I can’t , he tells imagination’s whisperer. I’m neither brilliant nor brave. I’m not unusual. That is my mother stepping off the Daimler’s running board with a light gasp at the high step. I will be ill, cautious, confused. I will be good .

He sees, around the Colonel’s head, the rays of an eclipse, a possibility, but one too wild and unlikely to last. It is a blanket and a fast embrace, a wordless instruction, a summerhouse, a daybed, and a rattan chair; perhaps, later, two flats in Battersea, a trust unnoticed by the world, two keys to open the same lock. A version of himself minus the attributes he has, the normal inclinations and sobriety, minus even his looks and build, but still himself. A friend transposed. The delicate image decays.

The Colonel nods. As usual, he thinks. The boy will soon get used to it, as every conscious figment must—the whispering in one’s ear. A man, a woman—no, a man. And every time you turn around to look, the body isn’t there.

He looks up to find Molyneaux in front of him, inches away, blocking the light. The young lad’s smell is lupine and aroused, his hands are slimed and streaked. Molyneaux smiles, a signal power arrived in his green eyes.

“I’ve changed my mind, again,” he says. “I want to get rid of this room. I cannot leave it, but I won’t let you, or anyone, take me away.”

The Colonel is about to speak, when Molyneaux stops him. He slides his wet fingers into the Colonel’s mouth. The Colonel jerks and gapes at this unspeakable affront, but what he can’t see is his own, and independently aroused, passion, which gulps disjointedly, a snake transfixed by predation. His eyes watering, he sucks and laps, his palate softening against the four fingers searching his throat. He wants the whole of the boy’s arm. The hand passes beyond the soft parts and the folds. Consumptive blood and drivel coat his chin.

He chokes and cries. The tears merge, like a sense of shame, with other bodies of water, and in the quad those gathered in its dam-burst flow—children, lovers, species, the dead—are lost to the torrent.

A creaking by the steps, as if a ship were complaining. Molyneaux’s parents just have time to shout, to say each other’s names, their voices carrying so far and then cut off, the noise of the ship breached astern.

The fountain in the quad becomes a waterspout. Whatever part of you it is that can’t be seen and bows to pressure will come back. And all the culverted personae of matter will rise to show you how mysterious the world of matter really is.

I charge the corridor and feel its wooden throat disjoint, tongue-and-groove parquet sundering; the mitered frames, detendonized panels—driftwood. Take me apart, take all my stones and bodily features away and I will still be here. I slide under the door and up the carpet, stair by stair.

*

The freak is at a loss. The answer is “a variable,” but that is also variable, a property that logically transforms at times into a constant, which it’s not. Because he is a freak who secretly likes poetry, he wants to say x isn’t merely Cartesian but just the sort of thing Lucretius would have liked, a point or particle tethered to change. He can’t. He’s silenced by the fluency of Molyneaux’s answers, and stunned by pain.

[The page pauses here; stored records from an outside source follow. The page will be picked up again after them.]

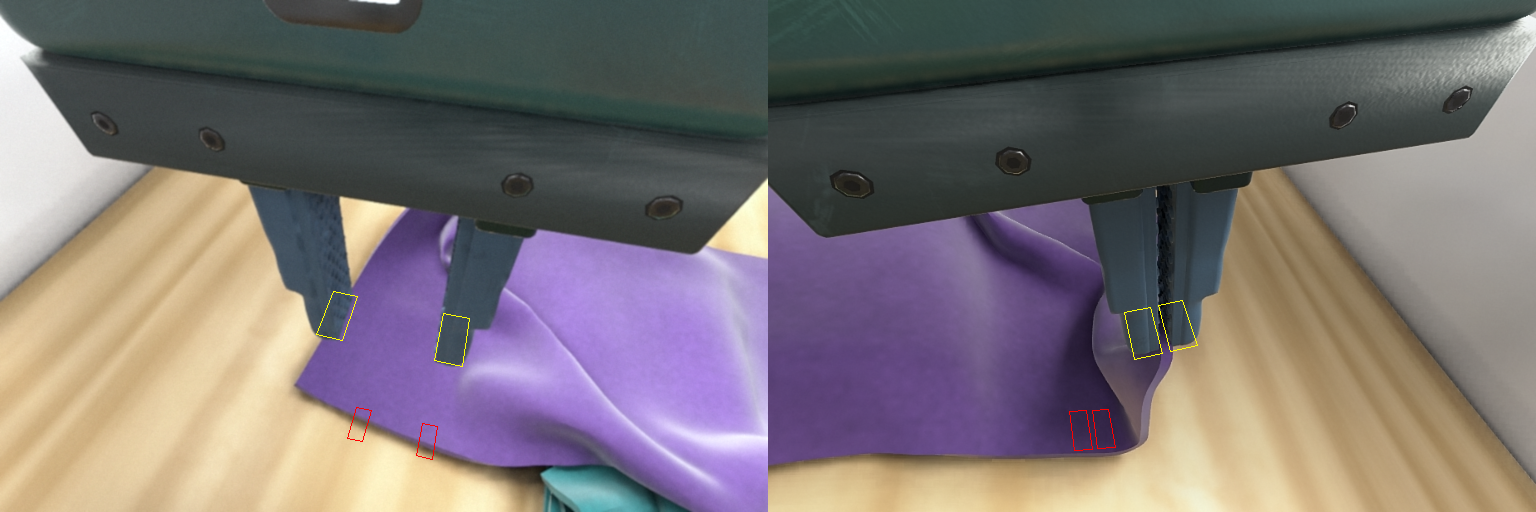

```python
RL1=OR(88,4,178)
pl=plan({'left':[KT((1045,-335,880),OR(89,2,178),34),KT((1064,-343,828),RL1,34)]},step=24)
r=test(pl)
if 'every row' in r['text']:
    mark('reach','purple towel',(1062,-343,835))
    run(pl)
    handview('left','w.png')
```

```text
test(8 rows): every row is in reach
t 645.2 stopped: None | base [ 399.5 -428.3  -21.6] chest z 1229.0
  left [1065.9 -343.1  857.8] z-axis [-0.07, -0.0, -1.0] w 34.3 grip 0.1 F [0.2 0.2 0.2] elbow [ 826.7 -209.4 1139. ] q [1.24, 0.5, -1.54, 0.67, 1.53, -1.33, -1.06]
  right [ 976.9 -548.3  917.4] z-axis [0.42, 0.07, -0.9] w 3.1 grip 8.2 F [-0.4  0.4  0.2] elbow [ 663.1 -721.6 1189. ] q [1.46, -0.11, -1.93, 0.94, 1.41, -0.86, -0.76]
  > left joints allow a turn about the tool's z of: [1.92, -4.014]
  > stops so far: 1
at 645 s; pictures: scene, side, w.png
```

The changes in his body are too visible. A chemical postman sorting his blood finds sacks of hate mail for each tissue cell. The freak’s chest fills, his waist expands, his fine muscles detach. He voids himself, and in his muffled head he screams. Once at the pain, twice at the thought that this is happening.

Each spasm is an explosion along his spine. A kinesthetic squeal, white light as cutting tool. Molyneaux talks on brilliantly, and doesn’t seem to see or hear, or smell, his companion’s distress. Matron has made a sunflower head of the freak’s thigh, each puffy puncture mark a variation on a theme.

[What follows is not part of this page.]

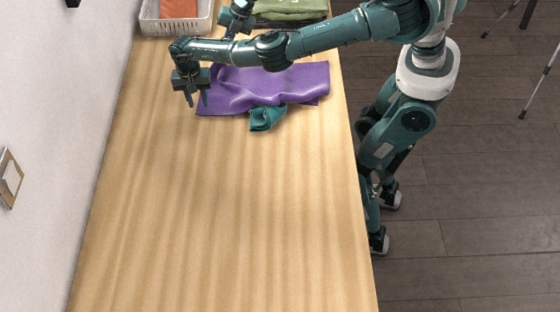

x marks the spot,” Molyneaux says. “ x is a poor man’s signature. x is a choice—select a box. x is a deletion. x multiplies—has powers. x is a half-lap joint…”

The fact is, no one takes much notice of the freak at all.

“… x was inserted to support the spire at Wells…”

“Now that is most astute,” Stallbrook concedes, opening a drawer. As Molyneaux continues, he removes some typescript from the drawer and runs his finger over it. The pages are too far away. One letter, surely, features more than periodically.